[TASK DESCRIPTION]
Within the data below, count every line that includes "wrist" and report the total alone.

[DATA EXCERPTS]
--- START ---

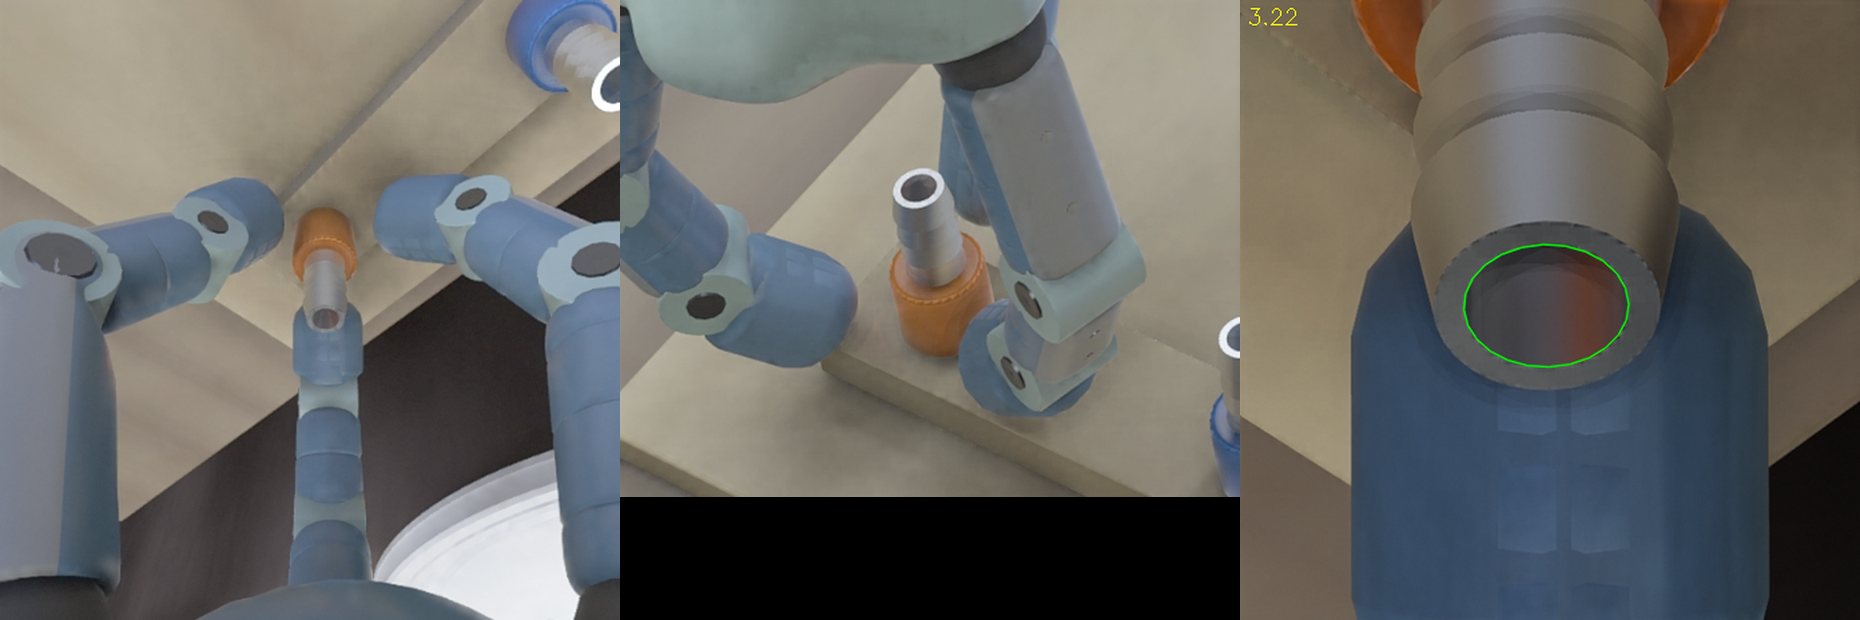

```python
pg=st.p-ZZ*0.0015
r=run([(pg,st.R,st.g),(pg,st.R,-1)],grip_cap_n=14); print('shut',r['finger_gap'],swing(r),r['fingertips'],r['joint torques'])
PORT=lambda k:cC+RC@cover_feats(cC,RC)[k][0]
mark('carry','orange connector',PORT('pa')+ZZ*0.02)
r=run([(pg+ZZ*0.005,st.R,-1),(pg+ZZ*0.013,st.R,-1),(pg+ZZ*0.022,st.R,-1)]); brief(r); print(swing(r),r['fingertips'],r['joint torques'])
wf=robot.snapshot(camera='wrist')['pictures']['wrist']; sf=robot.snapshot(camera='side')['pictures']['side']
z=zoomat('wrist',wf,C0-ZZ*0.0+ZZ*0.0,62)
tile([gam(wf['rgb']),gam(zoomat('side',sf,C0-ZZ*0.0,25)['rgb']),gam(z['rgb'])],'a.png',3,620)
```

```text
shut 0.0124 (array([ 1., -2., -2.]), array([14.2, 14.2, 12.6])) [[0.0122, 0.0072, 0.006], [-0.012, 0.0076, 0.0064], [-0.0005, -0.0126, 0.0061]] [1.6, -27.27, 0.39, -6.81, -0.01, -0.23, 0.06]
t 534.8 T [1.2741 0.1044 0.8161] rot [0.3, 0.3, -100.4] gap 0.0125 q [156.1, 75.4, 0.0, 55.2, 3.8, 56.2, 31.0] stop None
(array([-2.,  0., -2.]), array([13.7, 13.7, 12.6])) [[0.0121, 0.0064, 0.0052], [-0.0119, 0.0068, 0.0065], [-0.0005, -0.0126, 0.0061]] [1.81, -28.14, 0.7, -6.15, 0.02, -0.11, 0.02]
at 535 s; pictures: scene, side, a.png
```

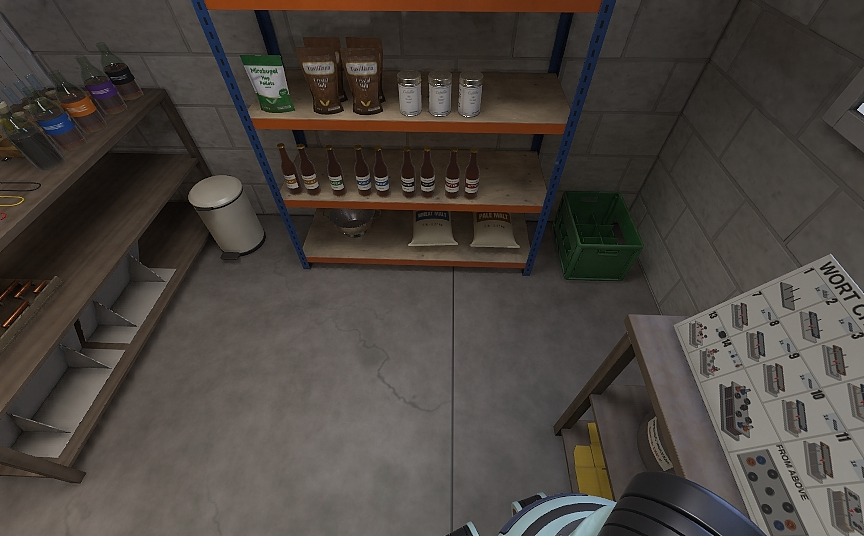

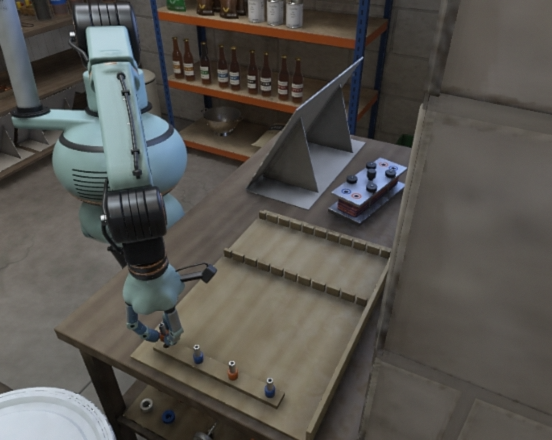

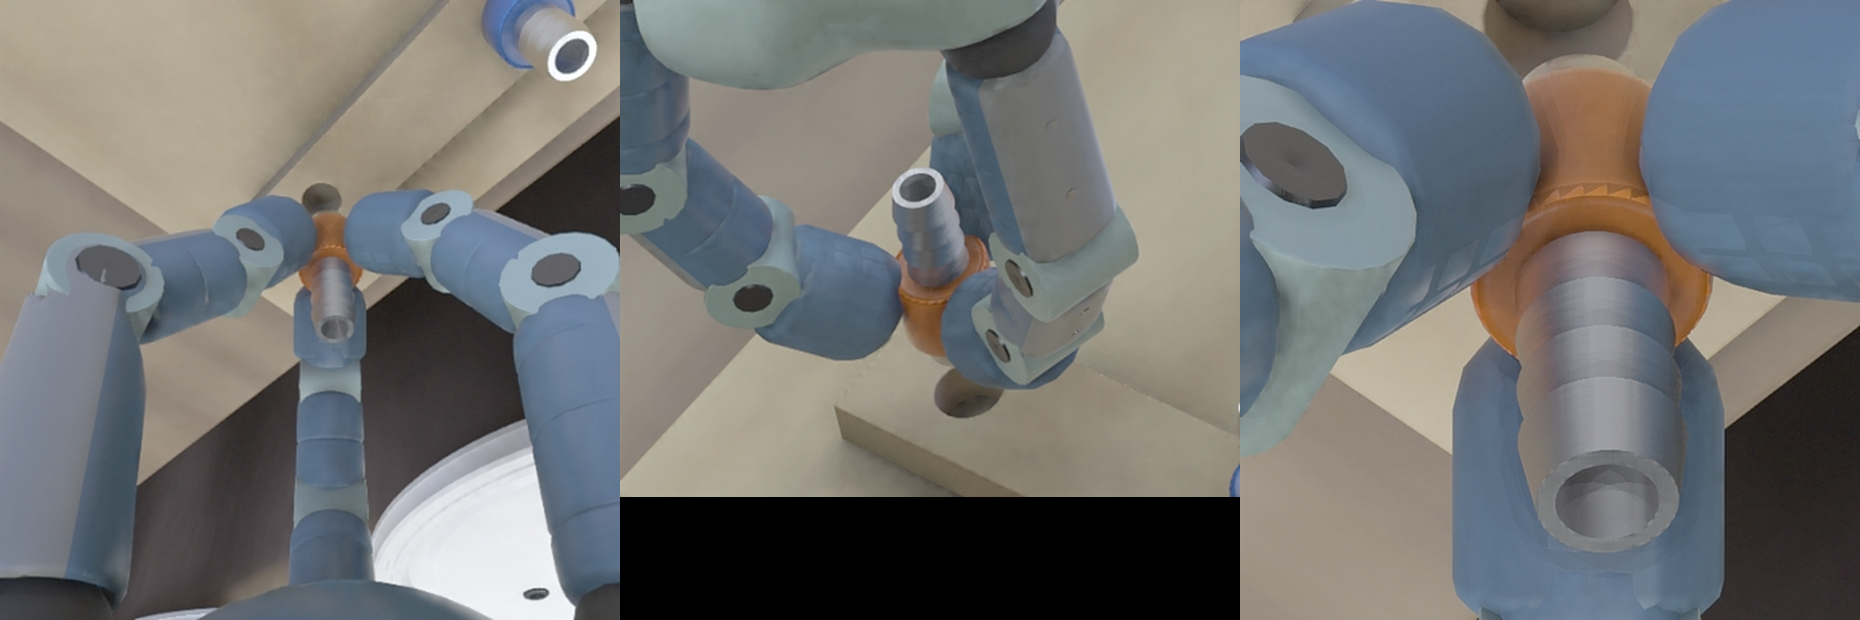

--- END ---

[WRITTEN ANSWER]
2